13. Active Galactic nuclei In some galaxies the central black hole gives away its presence more dramatically, by intense radiation from a disk of material being consumed by the central black hole. These are known as Active Galactic Nuclei (AGN). The Circinus galaxy

14. AGN are often best seen in X-rays. This is the centre of our galaxy. The supermassive black hole candidate Sagittarius A* is indicated by the arrow. Chandra satellite image

15. Not all galaxies have bright AGN emission, and it is not easy to tell by looking in the optical which ones do.

16. Recent news: stellar orbits around the central black hole This movie shows the motions of stars in the vicinity of the galactic centre.

17. Recent news: stellar orbits around the central black hole This movie shows the motions of stars in the vicinity of the galactic centre. The closest approach was about seventeen light hours – about three times the size of the solar system. From the orbit, the central black hole is found to have a mass of 2.6 million times the Sun.

18. Quasars Quasars (short for quasi-stellar object) are the brightest known objects in the Universe, and are seen at the greatest distances.

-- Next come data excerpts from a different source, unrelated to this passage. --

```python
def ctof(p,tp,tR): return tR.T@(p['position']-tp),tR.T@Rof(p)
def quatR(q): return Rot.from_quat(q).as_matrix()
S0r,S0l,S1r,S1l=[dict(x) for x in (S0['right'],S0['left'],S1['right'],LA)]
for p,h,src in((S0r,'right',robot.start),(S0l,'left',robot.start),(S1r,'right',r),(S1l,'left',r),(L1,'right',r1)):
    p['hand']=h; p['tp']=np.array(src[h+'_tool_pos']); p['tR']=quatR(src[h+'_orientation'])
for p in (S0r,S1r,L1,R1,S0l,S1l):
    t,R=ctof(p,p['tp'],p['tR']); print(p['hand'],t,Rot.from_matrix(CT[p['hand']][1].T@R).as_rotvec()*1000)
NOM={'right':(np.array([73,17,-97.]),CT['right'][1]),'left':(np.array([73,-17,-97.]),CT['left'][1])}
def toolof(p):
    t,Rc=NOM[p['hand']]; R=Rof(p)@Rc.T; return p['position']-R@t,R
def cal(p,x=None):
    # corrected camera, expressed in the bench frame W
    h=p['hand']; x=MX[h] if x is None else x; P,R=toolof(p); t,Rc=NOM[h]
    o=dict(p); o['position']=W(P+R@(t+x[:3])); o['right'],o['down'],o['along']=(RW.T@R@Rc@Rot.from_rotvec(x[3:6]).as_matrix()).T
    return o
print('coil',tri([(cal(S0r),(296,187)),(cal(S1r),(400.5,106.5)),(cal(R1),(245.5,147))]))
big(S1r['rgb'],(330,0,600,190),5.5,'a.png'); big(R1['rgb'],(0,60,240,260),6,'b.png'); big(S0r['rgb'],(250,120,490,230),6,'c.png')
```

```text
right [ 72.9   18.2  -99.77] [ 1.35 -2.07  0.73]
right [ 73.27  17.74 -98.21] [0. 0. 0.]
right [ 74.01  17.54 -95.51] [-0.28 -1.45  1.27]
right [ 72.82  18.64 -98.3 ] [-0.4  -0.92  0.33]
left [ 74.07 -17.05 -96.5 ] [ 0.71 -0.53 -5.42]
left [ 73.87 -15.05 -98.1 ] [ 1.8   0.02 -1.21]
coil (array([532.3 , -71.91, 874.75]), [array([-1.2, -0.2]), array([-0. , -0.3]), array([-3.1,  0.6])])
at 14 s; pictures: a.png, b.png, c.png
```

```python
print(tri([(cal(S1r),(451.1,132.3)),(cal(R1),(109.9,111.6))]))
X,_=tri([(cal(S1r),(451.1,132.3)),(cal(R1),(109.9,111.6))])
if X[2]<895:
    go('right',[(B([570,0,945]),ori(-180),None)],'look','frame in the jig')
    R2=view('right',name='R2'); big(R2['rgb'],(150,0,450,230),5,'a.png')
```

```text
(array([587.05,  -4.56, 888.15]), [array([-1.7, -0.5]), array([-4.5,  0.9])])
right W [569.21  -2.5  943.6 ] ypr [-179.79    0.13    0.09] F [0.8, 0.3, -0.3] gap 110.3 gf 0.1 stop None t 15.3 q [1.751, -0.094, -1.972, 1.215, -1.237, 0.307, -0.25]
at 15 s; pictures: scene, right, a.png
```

They were discovered by Maarten Schmidt in 1963. They are thought to be extremely powerful AGN, housed mostly in the first generation of large galaxies. They are probably bright because there is lots of material to `eat’ at that early stage.

19. Quasars Quasars exhibit variation on timescales of days, which implies a maximum size of light days. Given their prodigious energy emission, they probably need to contain black holes with masses up to ten billion solar masses. Because they are highly visible, they may prove an extremely useful probe of the young Universe. X-ray image

20. The course quiz! • Takes place during the class on Friday 2nd December. It will start promptly at 9am. If you arrive late you lose that time. • There will be 40 multiple choice questions and you will have 40 minutes to complete them. • The quiz contributes 60% of the total assessment for this course. • The material covered will be up to and including the lecture on Monday 28th. The material in example sheets is also part of the syllabus. NB: Tomorrow’s lecture is cancelled and will take place on Monday instead in the usual slot.